Think about it: Our Islamofascist enemies and their allies are convinced that they can defeat us politically. The means by which they seek to do that is by producing a steady stream of bloodletting and mayhem. The results are then incessantly beamed into American living rooms by mainstream media transparently hostile to President Bush and his Iraq campaign.

Then, Democratic critics (and, in fairness, a few Republican politicians — like Sen. Chuck Hagel of Nebraska — who have figured out that it is more fun, or at least more conducive to favorable press reviews, to talk and occasionally vote like an anti-Bush Democrat) seize upon the suicide bombings in Iraq as proof that success there is impossible. Therefore, they solemnly intone, we should stop wasting lives and treasure trying to achieve it.

It is hard to imagine a greater incentive to more attacks against Iraqi civilians, security personnel, government officials and their families — and, yes, against our own and other Coalition forces. Call it the “cycle of violence.”

To be sure, the fact that the opportunities continue to exist for such attacks is not necessarily the fault of the critics. They and, for that matter, supporters of the war effort can legitimately feel frustration that the “security situation in Iraq” (as it is euphemistically known) has not been stabilized before now in Baghdad and other persistent areas of insurgent activity.

That said, it is virtually impossible in any but the most totalitarian of societies to prevent determined people from inflicting casualties on targets of opportunity, particularly when such people are willing to kill themselves in the process.

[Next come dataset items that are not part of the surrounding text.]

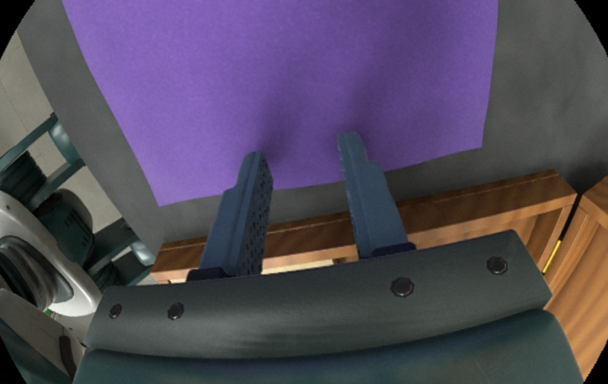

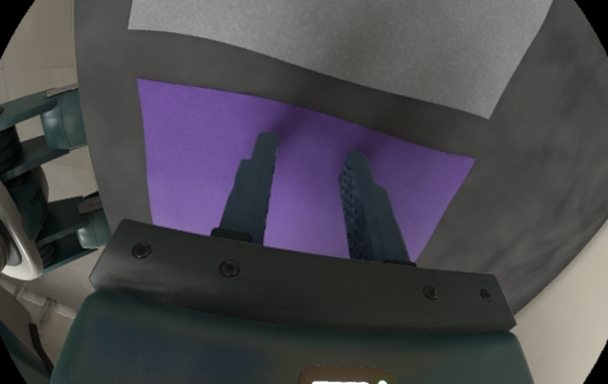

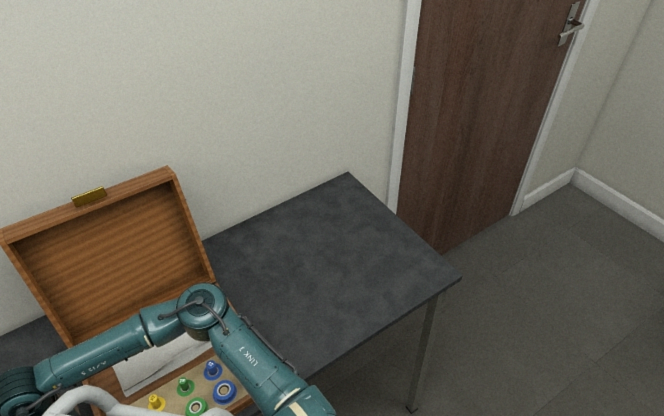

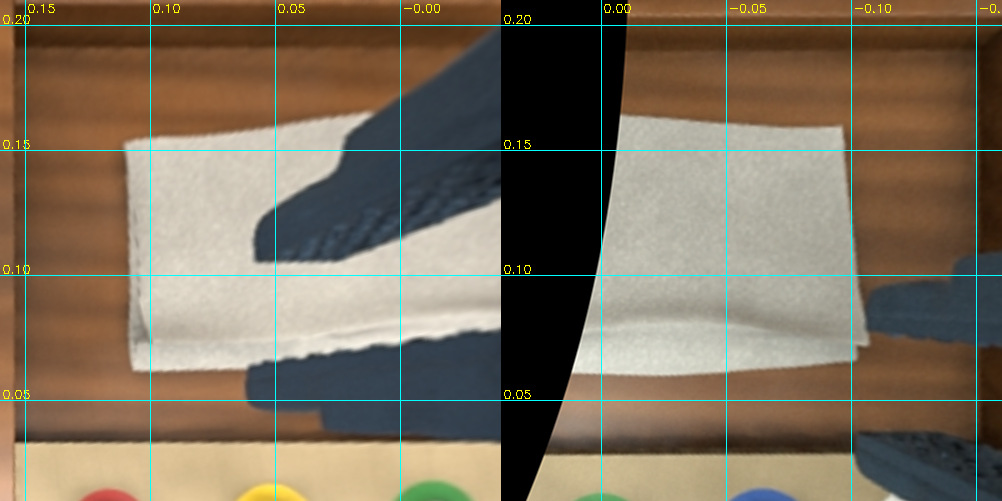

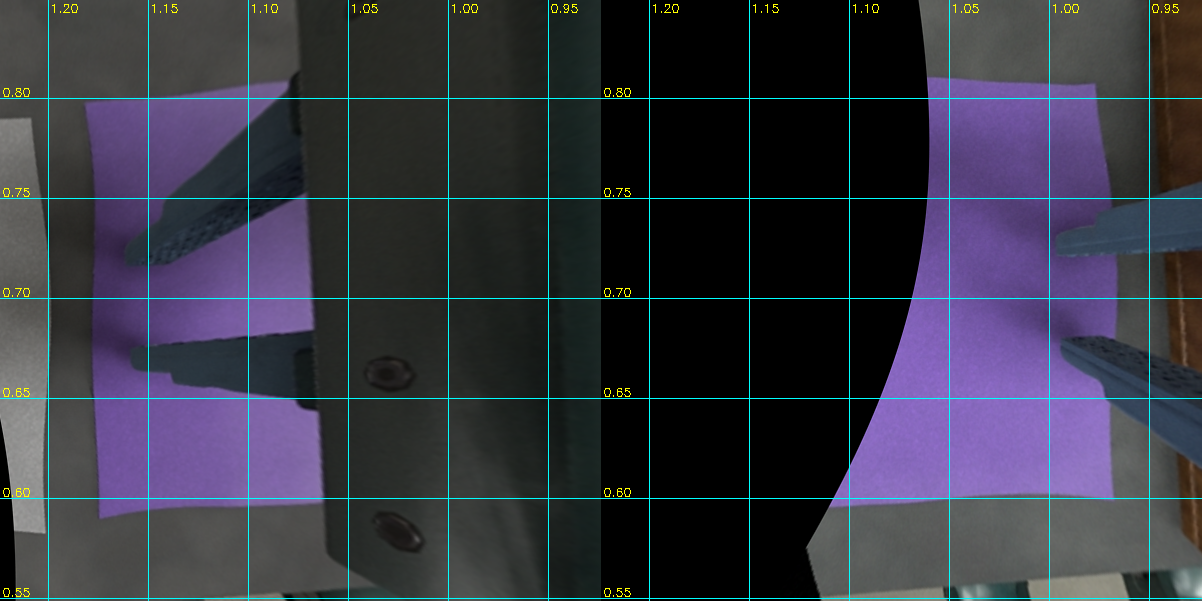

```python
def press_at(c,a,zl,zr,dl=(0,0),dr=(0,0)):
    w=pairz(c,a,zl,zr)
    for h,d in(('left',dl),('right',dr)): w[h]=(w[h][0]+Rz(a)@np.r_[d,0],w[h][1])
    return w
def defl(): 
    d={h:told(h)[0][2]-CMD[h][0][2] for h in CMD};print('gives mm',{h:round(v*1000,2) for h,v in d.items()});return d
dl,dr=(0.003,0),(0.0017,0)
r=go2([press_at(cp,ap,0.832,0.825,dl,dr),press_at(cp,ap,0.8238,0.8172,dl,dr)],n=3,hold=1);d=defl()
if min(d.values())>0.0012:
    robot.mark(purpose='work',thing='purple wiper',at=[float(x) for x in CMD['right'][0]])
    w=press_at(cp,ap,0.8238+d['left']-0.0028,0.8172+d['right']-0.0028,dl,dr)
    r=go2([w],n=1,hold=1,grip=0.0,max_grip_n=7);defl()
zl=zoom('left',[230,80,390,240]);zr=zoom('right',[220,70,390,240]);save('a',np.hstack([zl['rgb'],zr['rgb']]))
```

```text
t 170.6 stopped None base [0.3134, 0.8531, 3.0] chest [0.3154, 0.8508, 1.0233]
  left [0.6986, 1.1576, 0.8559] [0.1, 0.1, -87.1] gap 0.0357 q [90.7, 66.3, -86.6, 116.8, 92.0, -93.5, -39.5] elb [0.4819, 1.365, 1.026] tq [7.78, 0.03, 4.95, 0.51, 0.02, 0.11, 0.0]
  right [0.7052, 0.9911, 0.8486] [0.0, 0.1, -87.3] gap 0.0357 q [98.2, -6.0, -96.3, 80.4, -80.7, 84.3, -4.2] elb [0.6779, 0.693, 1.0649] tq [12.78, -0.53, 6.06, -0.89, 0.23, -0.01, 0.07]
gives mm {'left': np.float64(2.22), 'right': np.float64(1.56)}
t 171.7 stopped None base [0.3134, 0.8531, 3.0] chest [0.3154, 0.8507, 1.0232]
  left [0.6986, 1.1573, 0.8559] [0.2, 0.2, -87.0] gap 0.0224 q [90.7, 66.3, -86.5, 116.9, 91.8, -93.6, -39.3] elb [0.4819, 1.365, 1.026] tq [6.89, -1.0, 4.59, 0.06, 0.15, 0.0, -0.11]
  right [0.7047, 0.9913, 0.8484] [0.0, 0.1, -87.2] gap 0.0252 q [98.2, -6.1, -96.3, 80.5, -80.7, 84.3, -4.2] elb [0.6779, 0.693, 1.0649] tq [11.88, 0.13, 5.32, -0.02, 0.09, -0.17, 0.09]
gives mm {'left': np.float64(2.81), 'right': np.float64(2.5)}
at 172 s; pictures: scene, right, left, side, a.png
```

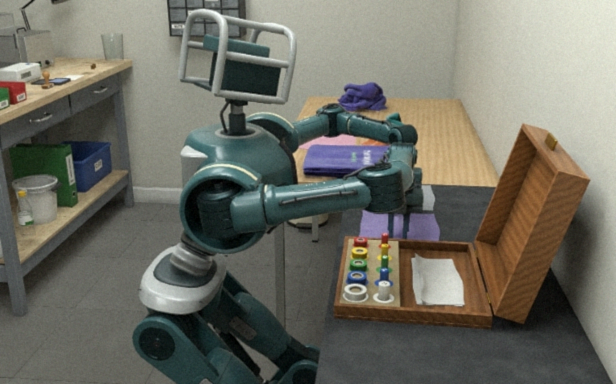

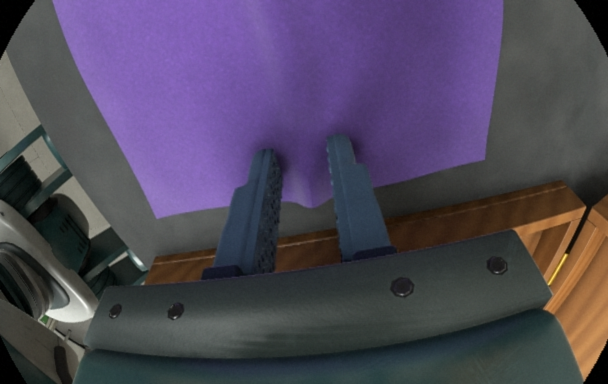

But we must also hold accountable those who are, in effect, rewarding our enemies for engaging in such behavior by translating the latters’ murderous actions into the realization of political objectives.

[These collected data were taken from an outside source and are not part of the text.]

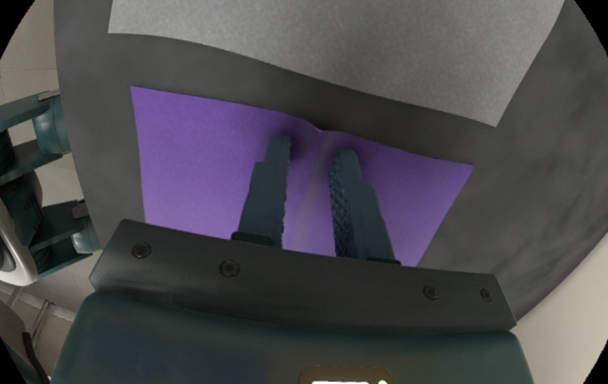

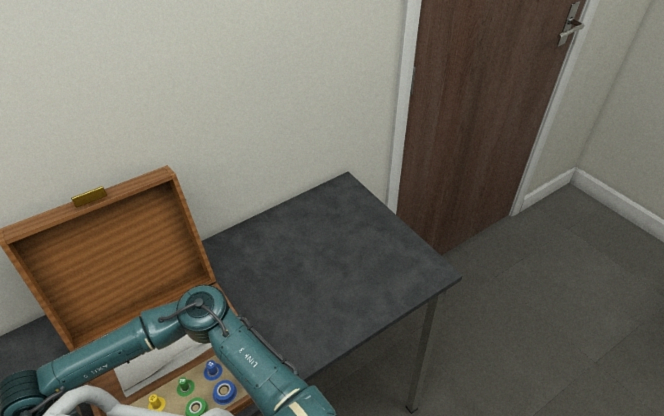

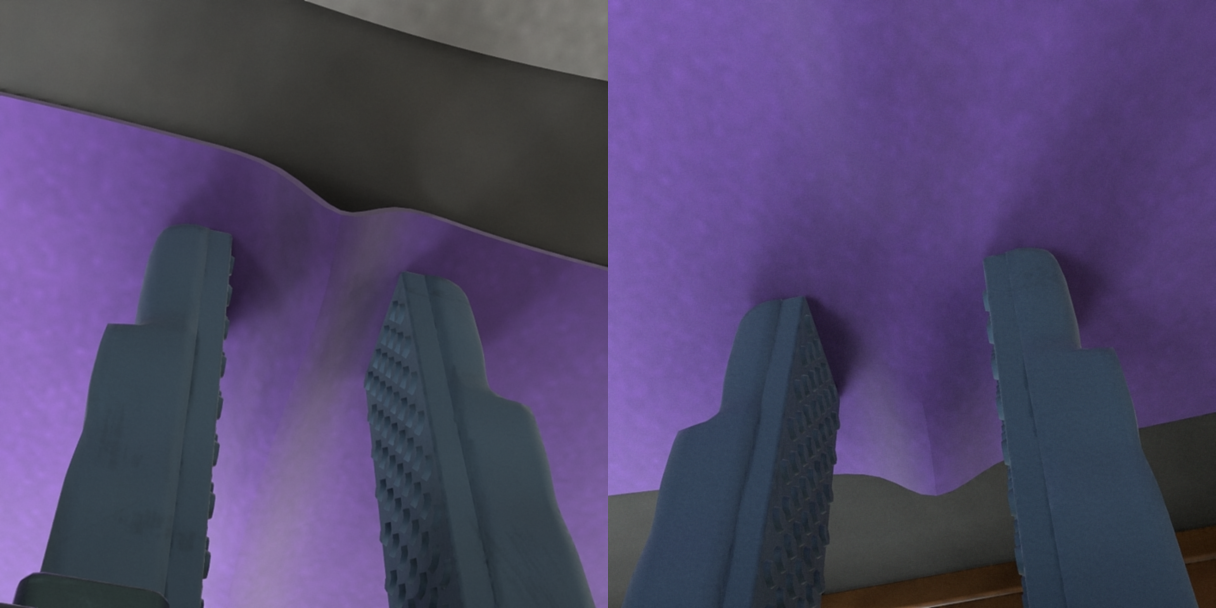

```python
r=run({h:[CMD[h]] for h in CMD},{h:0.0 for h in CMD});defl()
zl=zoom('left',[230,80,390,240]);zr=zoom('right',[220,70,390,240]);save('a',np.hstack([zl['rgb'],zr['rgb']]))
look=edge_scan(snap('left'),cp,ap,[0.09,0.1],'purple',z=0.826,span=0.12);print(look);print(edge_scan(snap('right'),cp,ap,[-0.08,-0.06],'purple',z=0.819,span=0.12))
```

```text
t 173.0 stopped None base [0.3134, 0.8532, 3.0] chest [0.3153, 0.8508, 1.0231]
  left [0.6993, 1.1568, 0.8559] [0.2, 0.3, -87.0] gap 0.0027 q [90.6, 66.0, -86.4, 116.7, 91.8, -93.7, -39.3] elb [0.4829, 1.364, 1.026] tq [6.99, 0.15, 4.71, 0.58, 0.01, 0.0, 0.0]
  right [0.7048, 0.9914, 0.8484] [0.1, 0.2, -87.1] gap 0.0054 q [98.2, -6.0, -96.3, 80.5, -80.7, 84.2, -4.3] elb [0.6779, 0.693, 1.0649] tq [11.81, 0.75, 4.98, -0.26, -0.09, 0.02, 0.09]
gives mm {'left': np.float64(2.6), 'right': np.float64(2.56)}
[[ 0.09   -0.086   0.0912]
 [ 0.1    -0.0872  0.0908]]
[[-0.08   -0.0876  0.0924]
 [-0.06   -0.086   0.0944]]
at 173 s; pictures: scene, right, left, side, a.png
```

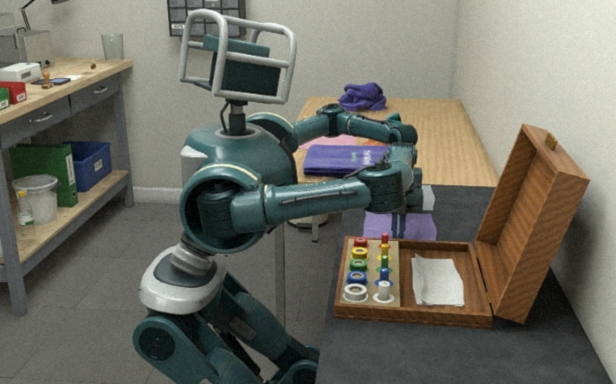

Unfortunately, Democratic defeatism is not only encouraging our enemies in Iraq. Since that conflict is but one front in a far larger, indeed global war (one best described as the War for the Free World), those insisting that we cut our losses with respect to Iraq are also fueling dynamics elsewhere that are likely to give rise to a number of other, deeply problematic strategic outcomes.

One need look no farther than the Mideast’s other flash point du jour: the conflict in Lebanon between the Free World’s outpost in the region, Israel, and Hezbollah. Even though nearly all Democrats have expressed support for Israel’s efforts to neutralize this virulent terrorist organization, they cannot escape a grim reality: The Democrats’ incessant, partisan efforts to undermine President Bush’s authority that are diminishing the prospects for victory in Iraq are also weakening his administration’s ability to resist mostly foreign pressure to adopt a more neutral stance vis-a-vis the Jewish State in the midst of its death-struggle with our common, Islamofascist enemies.

Terrorists in the Fertile Crescent are not the only ones attuned to the perceived dissipation of domestic support for the fight for the future of Iraq. The Iranian and Syrian regimes, which take pride in having destabilized the nascent Iraqi democracy, have clearly been emboldened to precipitate and fuel a second front in Lebanon.

American defeatism will breed still more setbacks if, as seems the case at the moment, freedom’s enemies get their way by inducing the Bush team to: impose a premature cease-fire on Israel; insert an international peacekeeping force that will surely prove to be hostile to the Jewish State and protective of her foes; and reward Hezbollah for its outrages by compelling the Israelis to cede to Lebanon strategic territory (dubbed “Shabaa Farms”) taken from Syria in the 1967.

Hard experience tells us that defeatism is an indulgence great nations cannot afford in time of war. Its full costs may not become apparent immediately. But the Free World, including the United States itself, will suffer grievously for encouraging our enemies’ conviction that we lack the will and resolve to stand with our friends when the going get gets tough.

Frank J. Gaffney, Jr. is the president of the Center for Security Policy and a columnist for The Washington Times.